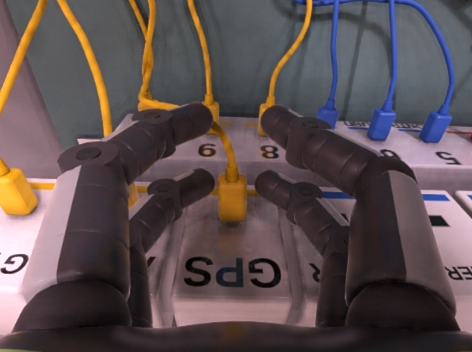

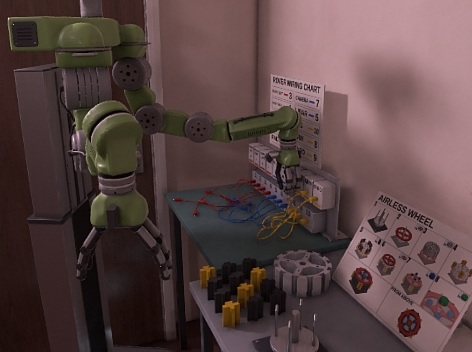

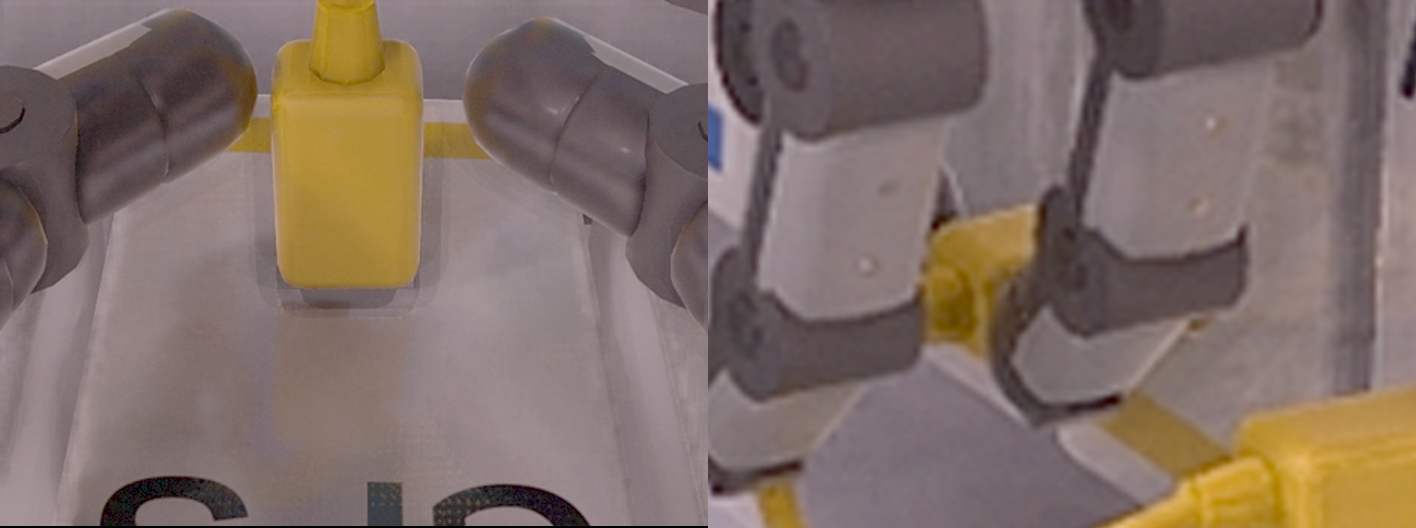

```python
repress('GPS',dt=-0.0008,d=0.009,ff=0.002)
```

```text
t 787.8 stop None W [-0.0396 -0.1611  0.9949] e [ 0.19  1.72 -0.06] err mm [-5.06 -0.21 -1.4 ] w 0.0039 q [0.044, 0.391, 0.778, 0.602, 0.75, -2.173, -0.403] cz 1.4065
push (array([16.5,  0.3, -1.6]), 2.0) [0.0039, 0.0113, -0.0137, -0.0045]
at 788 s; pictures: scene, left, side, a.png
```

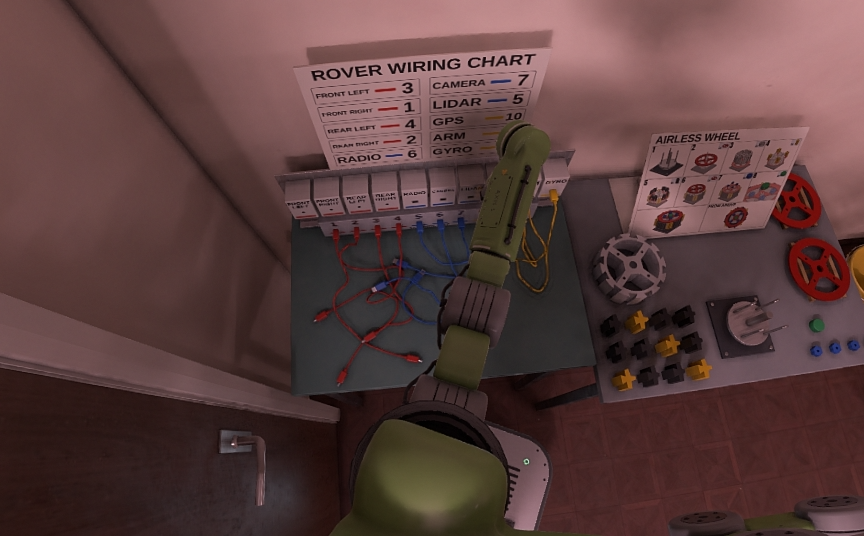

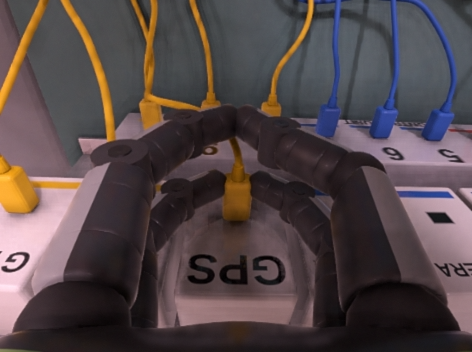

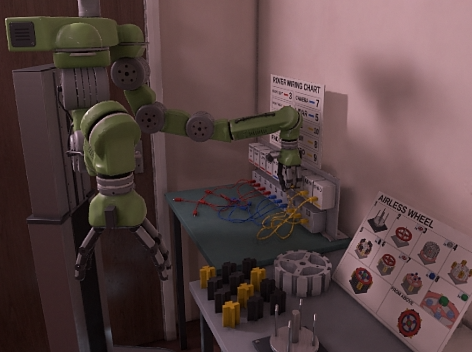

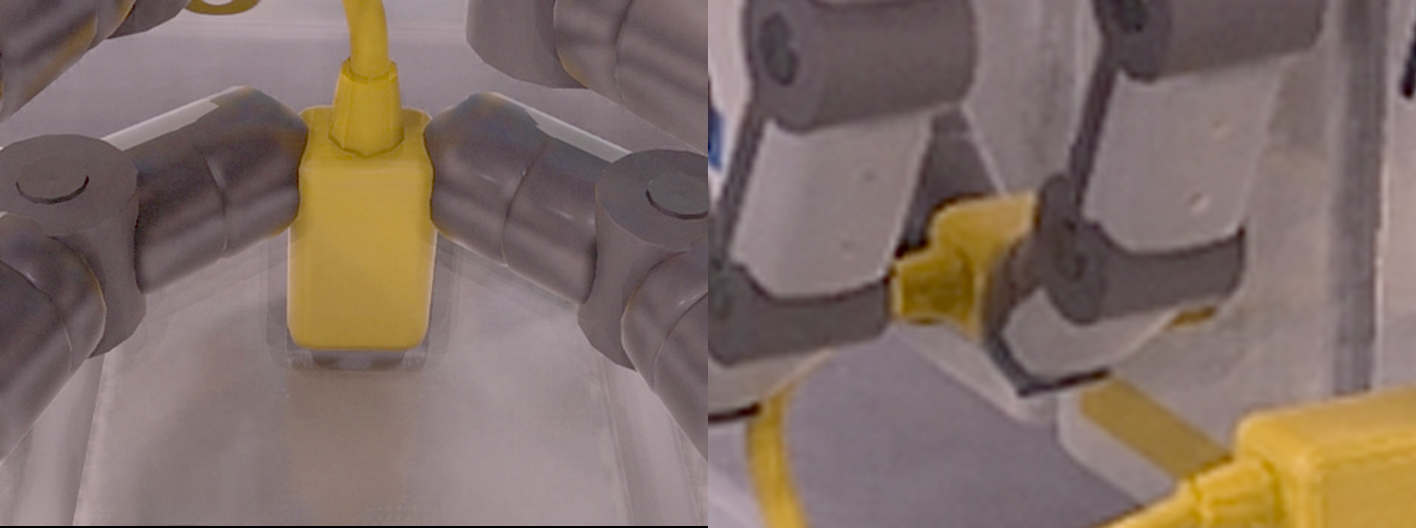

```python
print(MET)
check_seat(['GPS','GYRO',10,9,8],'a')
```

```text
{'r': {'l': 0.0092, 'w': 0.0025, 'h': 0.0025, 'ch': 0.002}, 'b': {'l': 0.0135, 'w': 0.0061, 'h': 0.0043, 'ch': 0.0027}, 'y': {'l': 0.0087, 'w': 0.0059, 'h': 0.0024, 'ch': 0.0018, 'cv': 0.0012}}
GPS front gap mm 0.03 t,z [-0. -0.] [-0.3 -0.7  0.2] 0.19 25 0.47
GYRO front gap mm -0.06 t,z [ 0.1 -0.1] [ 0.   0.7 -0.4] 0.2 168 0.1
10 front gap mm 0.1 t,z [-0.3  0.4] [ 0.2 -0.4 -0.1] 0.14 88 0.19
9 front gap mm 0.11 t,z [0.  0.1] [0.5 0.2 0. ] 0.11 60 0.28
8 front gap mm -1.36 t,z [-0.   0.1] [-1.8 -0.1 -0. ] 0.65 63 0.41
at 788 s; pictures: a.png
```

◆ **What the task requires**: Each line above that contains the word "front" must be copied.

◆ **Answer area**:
GPS front gap mm 0.03 t,z [-0. -0.] [-0.3 -0.7  0.2] 0.19 25 0.47
GYRO front gap mm -0.06 t,z [ 0.1 -0.1] [ 0.   0.7 -0.4] 0.2 168 0.1
10 front gap mm 0.1 t,z [-0.3  0.4] [ 0.2 -0.4 -0.1] 0.14 88 0.19
9 front gap mm 0.11 t,z [0.  0.1] [0.5 0.2 0. ] 0.11 60 0.28
8 front gap mm -1.36 t,z [-0.   0.1] [-1.8 -0.1 -0. ] 0.65 63 0.41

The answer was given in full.